Diane Whitmore Schanzenbach
IPR Director and economist

New fellows (from left to right): Economist Elisa Jácome, African American Studies scholar Keeanga-Yamahtta Taylor, and political scientist Brian Libgober.

IPR's new fellows (from left to right): Economist Elisa Jácome, African American Studies scholar Keeanga-Yamahtta Taylor, and political scientist Brian Libgober.

Three new fellows joined Northwestern’s Institute for Policy Research (IPR) in September, adding their expertise in critical areas of the Institute’s interdisciplinary social policy research portfolio: Economist Elisa Jácome, political scientist Brian Libgober, and African American Studies scholar Keeanga-Yamahtta Taylor.

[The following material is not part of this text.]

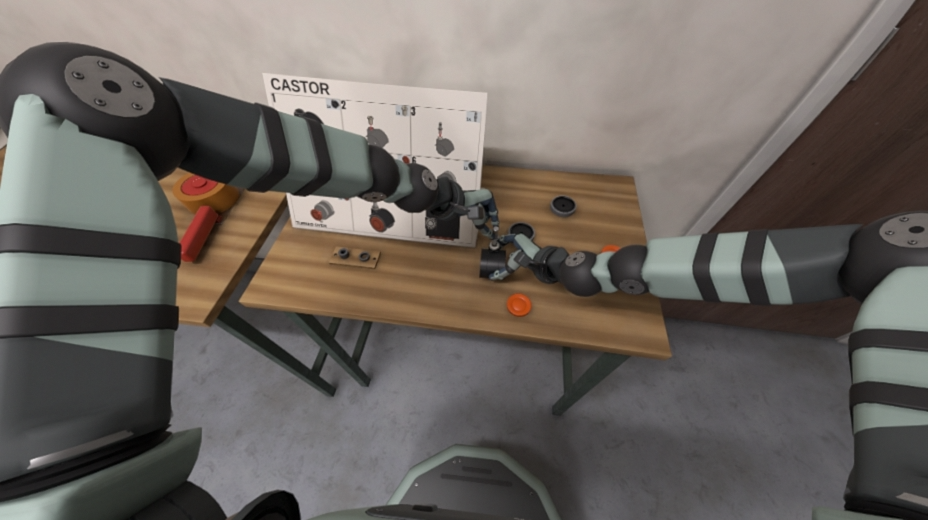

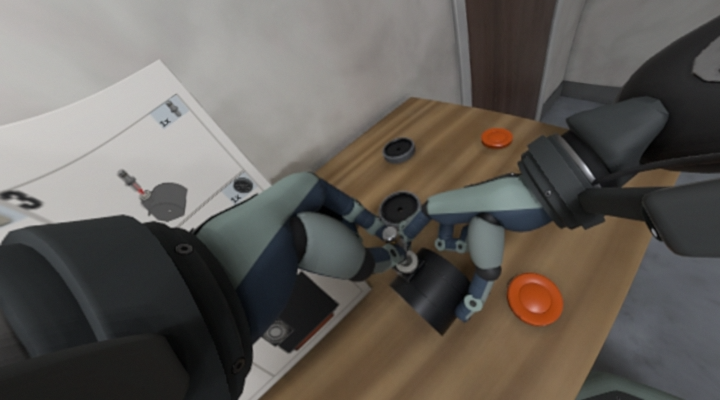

“We are excited to welcome Elisa, Brian, and Keeanga to IPR,” said IPR Director and economist Diane Whitmore Schanzenbach, the Margaret Walker Alexander Professor of Human Development and Social Policy. “Their impressive scholarship aligns with long-standing research themes of our 160-plus faculty, and we look forward to the fresh perspectives they will bring to our interdisciplinary research community.”

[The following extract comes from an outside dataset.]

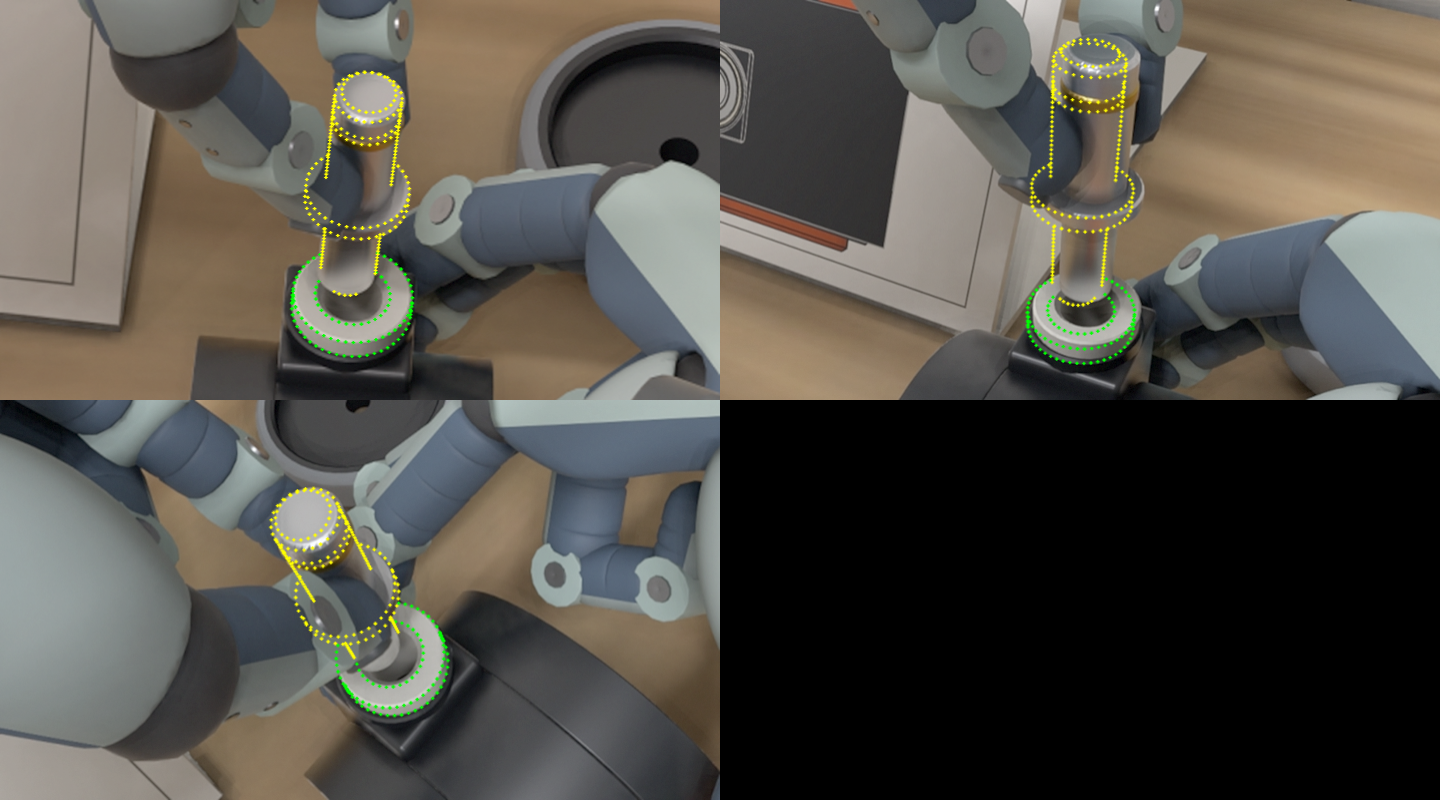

IPR also celebrates five of its fellows who were recently promoted with tenure: political scientists Tabitha Bonilla and Chloe Thurston, developmental psychologists Onnie Rogers and Terri Sabol, and economist Hannes Schwandt.

Introducing IPR’s New Fellows for 2022–23

Keeanga-Yamahtta TaylorElisa JácomeBrian Libgober

Confronting Race, Politics, and Class: Keeanga-Yamahtta Taylor

Keeanga-Yamahtta TaylorKeeanga-Yamahtta Taylor, an award-winning scholar and public intellectual, returns to Northwestern where she earned her PhD in 2013, as the Leon Forrest Professor of African American Studies. She examines racism, inequality, Black politics, radical politics, and social movements in the United States, both in historical and contemporary contexts.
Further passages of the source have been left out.